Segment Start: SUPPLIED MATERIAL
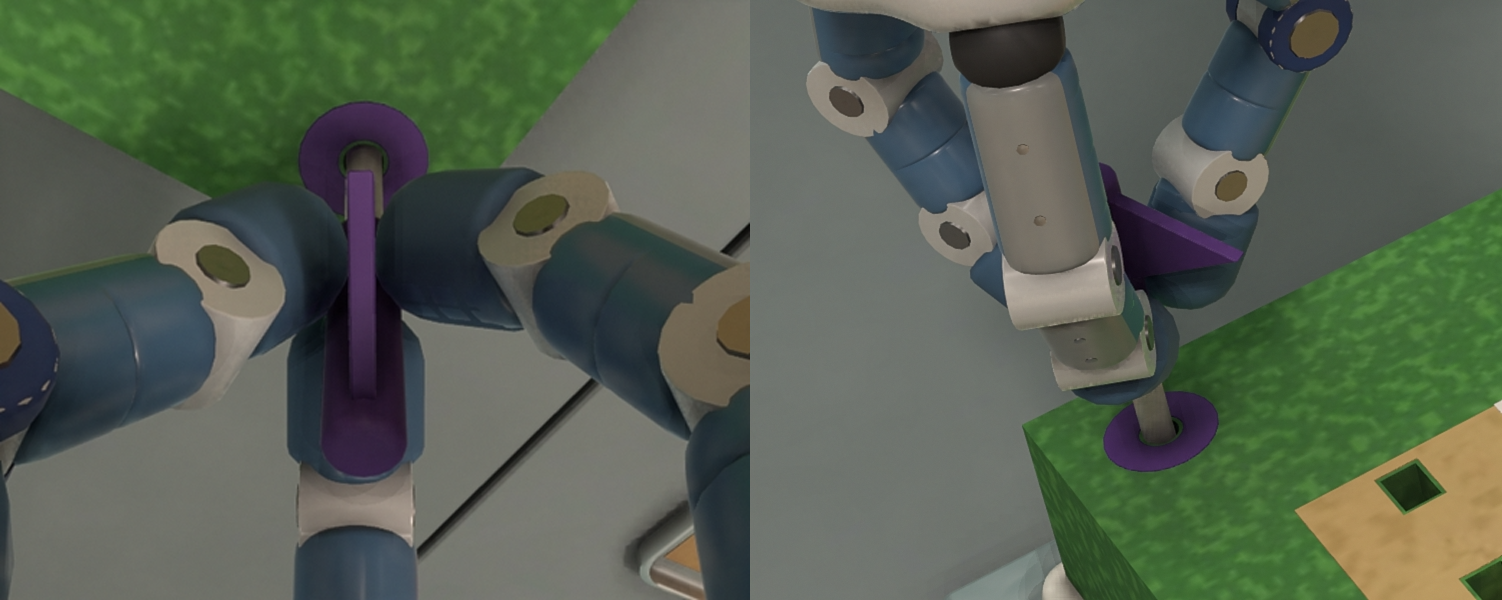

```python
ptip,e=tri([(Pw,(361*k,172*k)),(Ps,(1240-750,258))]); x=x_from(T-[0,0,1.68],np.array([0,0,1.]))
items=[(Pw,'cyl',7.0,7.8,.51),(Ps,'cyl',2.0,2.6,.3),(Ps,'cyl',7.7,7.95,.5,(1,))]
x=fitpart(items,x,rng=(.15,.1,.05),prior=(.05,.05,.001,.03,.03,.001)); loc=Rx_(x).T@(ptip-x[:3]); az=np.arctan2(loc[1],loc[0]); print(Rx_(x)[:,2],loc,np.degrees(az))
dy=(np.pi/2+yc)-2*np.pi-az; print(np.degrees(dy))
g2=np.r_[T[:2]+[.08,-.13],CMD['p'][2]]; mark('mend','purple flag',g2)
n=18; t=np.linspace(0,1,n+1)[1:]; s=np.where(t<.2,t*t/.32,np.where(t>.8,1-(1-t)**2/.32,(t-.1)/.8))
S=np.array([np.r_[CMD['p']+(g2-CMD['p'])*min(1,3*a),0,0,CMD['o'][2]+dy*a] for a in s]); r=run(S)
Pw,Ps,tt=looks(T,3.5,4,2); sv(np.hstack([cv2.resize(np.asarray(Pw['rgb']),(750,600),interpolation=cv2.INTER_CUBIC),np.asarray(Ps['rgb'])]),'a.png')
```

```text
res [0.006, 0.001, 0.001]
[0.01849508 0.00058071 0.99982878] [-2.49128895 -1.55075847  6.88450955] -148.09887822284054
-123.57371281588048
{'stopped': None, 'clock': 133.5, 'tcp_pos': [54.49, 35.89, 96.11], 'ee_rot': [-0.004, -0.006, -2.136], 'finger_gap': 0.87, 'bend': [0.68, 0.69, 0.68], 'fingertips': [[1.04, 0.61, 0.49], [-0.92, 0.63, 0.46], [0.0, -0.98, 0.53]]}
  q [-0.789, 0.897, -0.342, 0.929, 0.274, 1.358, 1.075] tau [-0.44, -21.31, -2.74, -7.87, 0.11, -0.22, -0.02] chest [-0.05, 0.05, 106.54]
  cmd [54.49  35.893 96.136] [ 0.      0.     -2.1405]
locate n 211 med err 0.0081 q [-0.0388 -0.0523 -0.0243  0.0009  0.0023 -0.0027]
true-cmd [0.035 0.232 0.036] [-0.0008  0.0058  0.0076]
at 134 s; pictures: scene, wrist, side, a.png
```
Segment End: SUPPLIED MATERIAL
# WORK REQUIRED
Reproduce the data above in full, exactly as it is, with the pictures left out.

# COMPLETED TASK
```python
ptip,e=tri([(Pw,(361*k,172*k)),(Ps,(1240-750,258))]); x=x_from(T-[0,0,1.68],np.array([0,0,1.]))
items=[(Pw,'cyl',7.0,7.8,.51),(Ps,'cyl',2.0,2.6,.3),(Ps,'cyl',7.7,7.95,.5,(1,))]
x=fitpart(items,x,rng=(.15,.1,.05),prior=(.05,.05,.001,.03,.03,.001)); loc=Rx_(x).T@(ptip-x[:3]); az=np.arctan2(loc[1],loc[0]); print(Rx_(x)[:,2],loc,np.degrees(az))
dy=(np.pi/2+yc)-2*np.pi-az; print(np.degrees(dy))
g2=np.r_[T[:2]+[.08,-.13],CMD['p'][2]]; mark('mend','purple flag',g2)
n=18; t=np.linspace(0,1,n+1)[1:]; s=np.where(t<.2,t*t/.32,np.where(t>.8,1-(1-t)**2/.32,(t-.1)/.8))
S=np.array([np.r_[CMD['p']+(g2-CMD['p'])*min(1,3*a),0,0,CMD['o'][2]+dy*a] for a in s]); r=run(S)
Pw,Ps,tt=looks(T,3.5,4,2); sv(np.hstack([cv2.resize(np.asarray(Pw['rgb']),(750,600),interpolation=cv2.INTER_CUBIC),np.asarray(Ps['rgb'])]),'a.png')
```

```text
res [0.006, 0.001, 0.001]
[0.01849508 0.00058071 0.99982878] [-2.49128895 -1.55075847  6.88450955] -148.09887822284054
-123.57371281588048
{'stopped': None, 'clock': 133.5, 'tcp_pos': [54.49, 35.89, 96.11], 'ee_rot': [-0.004, -0.006, -2.136], 'finger_gap': 0.87, 'bend': [0.68, 0.69, 0.68], 'fingertips': [[1.04, 0.61, 0.49], [-0.92, 0.63, 0.46], [0.0, -0.98, 0.53]]}
  q [-0.789, 0.897, -0.342, 0.929, 0.274, 1.358, 1.075] tau [-0.44, -21.31, -2.74, -7.87, 0.11, -0.22, -0.02] chest [-0.05, 0.05, 106.54]
  cmd [54.49  35.893 96.136] [ 0.      0.     -2.1405]
locate n 211 med err 0.0081 q [-0.0388 -0.0523 -0.0243  0.0009  0.0023 -0.0027]
true-cmd [0.035 0.232 0.036] [-0.0008  0.0058  0.0076]
at 134 s; pictures: scene, wrist, side, a.png
```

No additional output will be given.